2011年1月11日火曜日

女性性について その1. 「かわいらしさ」を考える

私が女性独特の心情の中で、なかなかピンと来ないのが、「かわいい」ということである。今朝うちの神さんに聞いてみた。「かわいい、と言われるとうれしい?あるいはかつて言われた時、うれしかった?」彼女はそれを肯定して、女性にとって「かわいい」、と言われることはおそらく誰にとってもとくに抵抗なくうれしいことであるという。それは年齢を重ねても同じで、ただし中高年になると「かわいい」と言われた時「この人、からかってるんじゃないの?」と同時に考えてしまうだけだという。神さんはおそらく若いころからかわいい、と人に言われることが少しだけ多かったであろうが(私もひょっとしたら昔そう言ったかもしれない)、実は彼女の心理は屈折していて、異性にこびるとか、女らしさを武器にするということに関してはかなり嫌悪感を持っているのも知っている。しかしその彼女でも、女性にとって「かわいい」は無条件の賛辞だろうという。

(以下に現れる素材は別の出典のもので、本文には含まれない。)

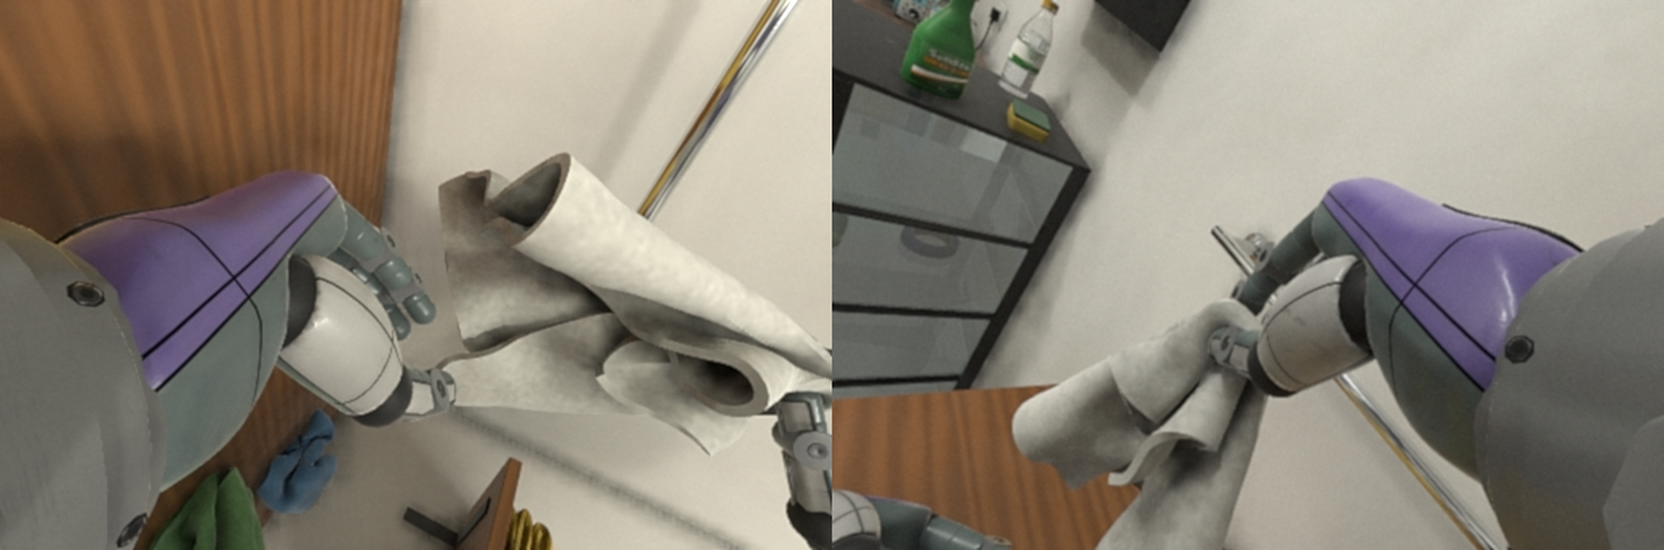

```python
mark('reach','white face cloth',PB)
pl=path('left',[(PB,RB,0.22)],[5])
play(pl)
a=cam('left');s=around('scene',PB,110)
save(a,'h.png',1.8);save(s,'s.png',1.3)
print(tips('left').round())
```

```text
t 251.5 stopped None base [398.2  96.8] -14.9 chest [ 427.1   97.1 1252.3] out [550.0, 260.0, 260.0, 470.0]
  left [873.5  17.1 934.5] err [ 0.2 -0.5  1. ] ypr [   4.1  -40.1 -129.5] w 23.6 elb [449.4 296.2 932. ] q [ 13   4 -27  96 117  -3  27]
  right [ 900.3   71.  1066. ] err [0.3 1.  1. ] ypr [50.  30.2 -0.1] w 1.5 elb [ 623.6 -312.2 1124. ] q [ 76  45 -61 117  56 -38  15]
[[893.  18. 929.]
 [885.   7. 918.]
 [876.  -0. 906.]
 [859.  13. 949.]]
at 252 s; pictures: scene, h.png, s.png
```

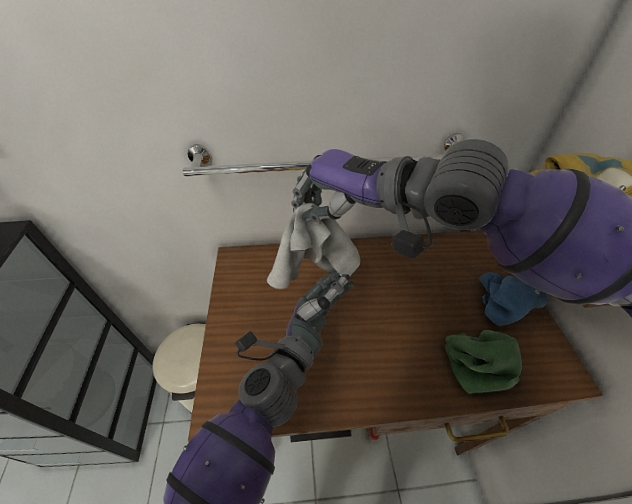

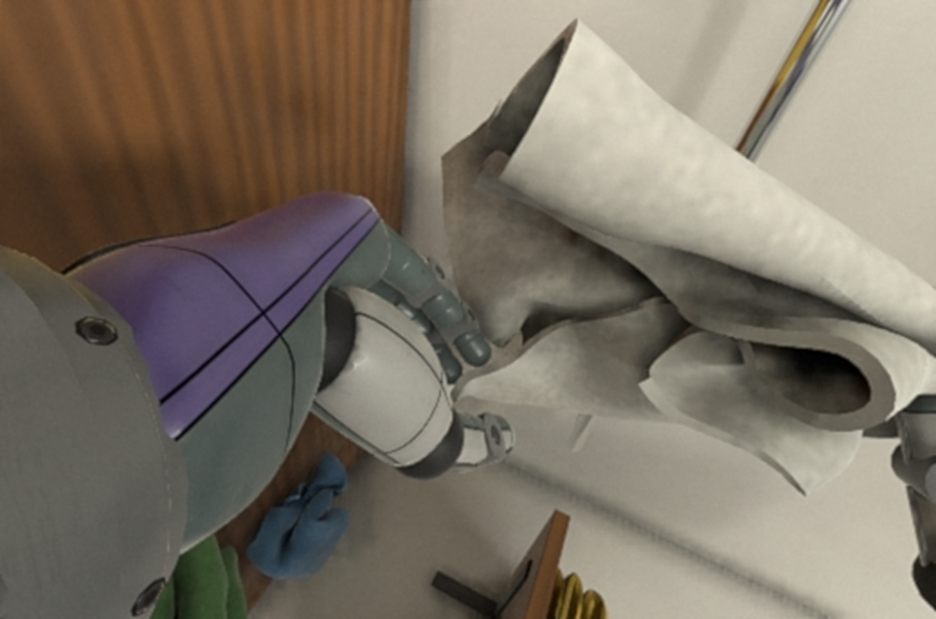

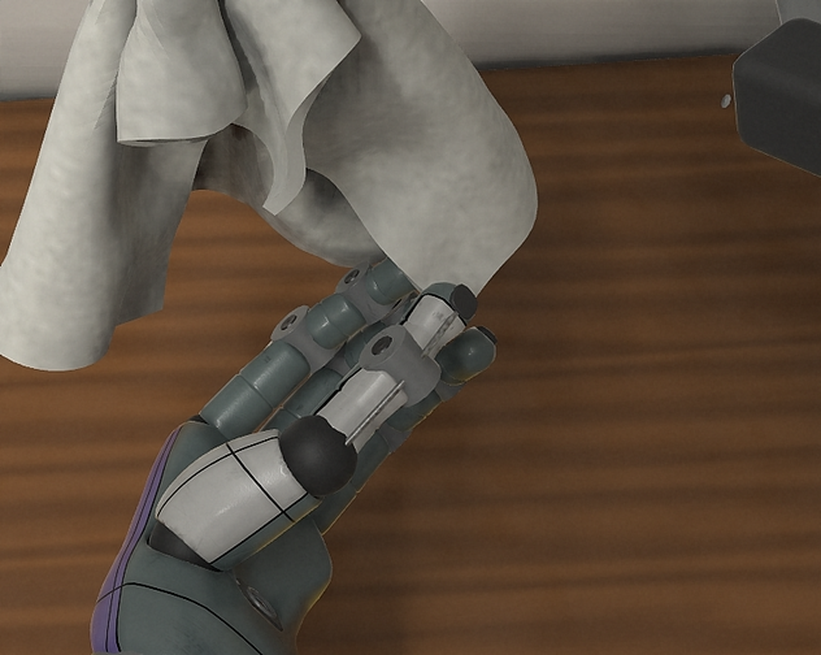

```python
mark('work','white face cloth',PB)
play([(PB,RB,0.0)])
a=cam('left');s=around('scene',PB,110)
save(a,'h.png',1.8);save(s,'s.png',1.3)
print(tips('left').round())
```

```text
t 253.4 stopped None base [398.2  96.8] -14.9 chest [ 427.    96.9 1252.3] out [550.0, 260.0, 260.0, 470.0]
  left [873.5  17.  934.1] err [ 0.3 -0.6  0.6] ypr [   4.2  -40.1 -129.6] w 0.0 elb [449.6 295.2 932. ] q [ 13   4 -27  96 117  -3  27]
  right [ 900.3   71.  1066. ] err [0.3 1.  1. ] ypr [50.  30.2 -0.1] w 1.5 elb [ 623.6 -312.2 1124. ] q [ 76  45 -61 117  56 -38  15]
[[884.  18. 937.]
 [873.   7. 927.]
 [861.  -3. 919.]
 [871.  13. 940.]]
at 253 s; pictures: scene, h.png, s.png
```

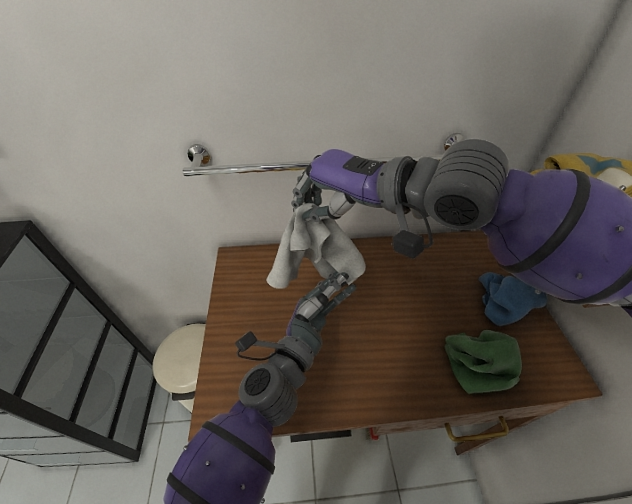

おそらく男性にとって「かわいい」が賛辞にきこえるということはあまりないのだ。男性にとって無条件の賛辞があるとしたら、それはおそらく強さや優越性に関するものだろう。「(精神的、肉体的に)とてもお強い方です。」「大変優れた才能をお持ちの方です」と人に評価してもらうことでいやな気持ちを持つ男性は極めて少ないであろう。もちろん「馬鹿にされているのではないか?」という懸念は差し引いた場合である。しかし「ハンサムですね」とか、ましてや「かわいいですね」といわれて少しでも複雑な心境にならない男性はいないのではないか?ハンサムさ、かわいらしさ、がなんとなく強さや優越性をスポイルしてしまうのではないかと思うからだ。
ただし優越性に関しては女性にもアピールするかもしれない。たとえば「一番かわいい」と言われるほうが「3番目にかわいい」と言われるよりはいいだろう。ということは優越性に関しては、人間として、つまり男女共にそれを嬉しく思い、その優越性が何によるか、というところから男女で分かれると考えたほうが正確だろう。つまりそれが男性は「強さ」、女性は「かわい(らし)さ」により人に優越することなのだろう。
なぜこんなことを書いているかというと、私が先日から書いている母娘の関係や女性性の問題との文脈で、女性性を知る上でのキーワードはこの「かわいさ」だろうと思うからだ。いまや国際的に知られる表現となっている東京の kawaii が、あれだけ個人としての主張や独立を尊重する欧米の女性にもアピールしていることは、これが文化を超えた問題であることを示しているといえる。(つづくと思う。)